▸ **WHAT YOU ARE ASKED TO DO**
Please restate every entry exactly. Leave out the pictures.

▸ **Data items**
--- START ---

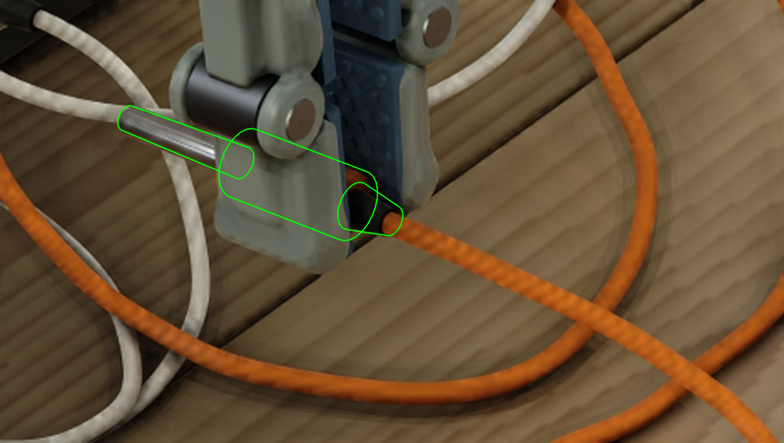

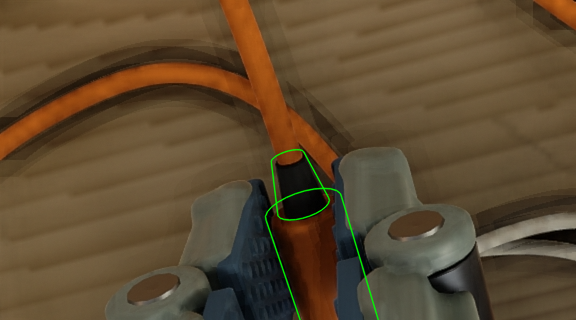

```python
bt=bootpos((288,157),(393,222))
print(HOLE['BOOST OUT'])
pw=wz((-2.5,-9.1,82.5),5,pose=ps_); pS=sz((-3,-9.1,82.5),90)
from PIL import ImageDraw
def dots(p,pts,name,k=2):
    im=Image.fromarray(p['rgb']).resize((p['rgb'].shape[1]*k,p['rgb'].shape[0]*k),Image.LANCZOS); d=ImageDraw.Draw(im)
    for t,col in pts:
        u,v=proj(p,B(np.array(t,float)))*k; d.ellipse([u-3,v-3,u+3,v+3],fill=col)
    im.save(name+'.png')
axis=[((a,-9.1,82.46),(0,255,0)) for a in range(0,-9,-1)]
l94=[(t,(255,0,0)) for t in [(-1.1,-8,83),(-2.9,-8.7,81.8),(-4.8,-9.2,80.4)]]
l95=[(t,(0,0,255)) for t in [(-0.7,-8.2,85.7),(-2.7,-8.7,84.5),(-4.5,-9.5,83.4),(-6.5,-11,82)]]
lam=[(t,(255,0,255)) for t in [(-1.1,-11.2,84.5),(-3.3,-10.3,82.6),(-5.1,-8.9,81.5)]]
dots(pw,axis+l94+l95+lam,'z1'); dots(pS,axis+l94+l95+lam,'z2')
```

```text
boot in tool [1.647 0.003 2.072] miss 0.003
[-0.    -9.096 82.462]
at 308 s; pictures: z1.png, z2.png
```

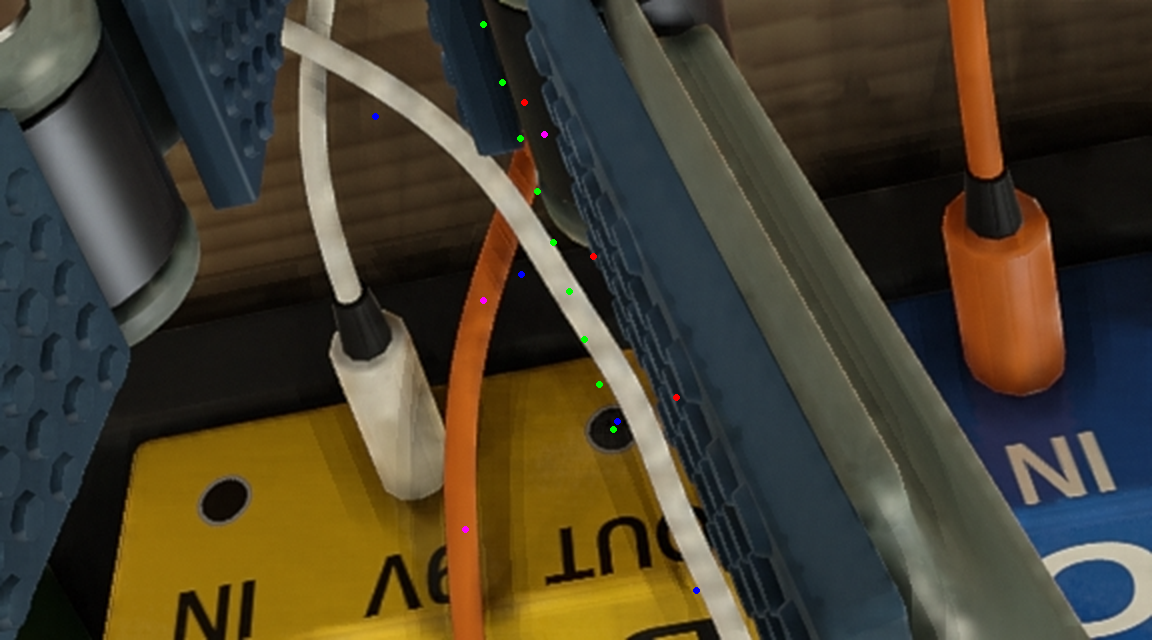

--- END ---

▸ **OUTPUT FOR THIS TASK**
```python
bt=bootpos((288,157),(393,222))
print(HOLE['BOOST OUT'])
pw=wz((-2.5,-9.1,82.5),5,pose=ps_); pS=sz((-3,-9.1,82.5),90)
from PIL import ImageDraw
def dots(p,pts,name,k=2):
    im=Image.fromarray(p['rgb']).resize((p['rgb'].shape[1]*k,p['rgb'].shape[0]*k),Image.LANCZOS); d=ImageDraw.Draw(im)
    for t,col in pts:
        u,v=proj(p,B(np.array(t,float)))*k; d.ellipse([u-3,v-3,u+3,v+3],fill=col)
    im.save(name+'.png')
axis=[((a,-9.1,82.46),(0,255,0)) for a in range(0,-9,-1)]
l94=[(t,(255,0,0)) for t in [(-1.1,-8,83),(-2.9,-8.7,81.8),(-4.8,-9.2,80.4)]]
l95=[(t,(0,0,255)) for t in [(-0.7,-8.2,85.7),(-2.7,-8.7,84.5),(-4.5,-9.5,83.4),(-6.5,-11,82)]]
lam=[(t,(255,0,255)) for t in [(-1.1,-11.2,84.5),(-3.3,-10.3,82.6),(-5.1,-8.9,81.5)]]
dots(pw,axis+l94+l95+lam,'z1'); dots(pS,axis+l94+l95+lam,'z2')
```

```text
boot in tool [1.647 0.003 2.072] miss 0.003
[-0.    -9.096 82.462]
at 308 s; pictures: z1.png, z2.png
```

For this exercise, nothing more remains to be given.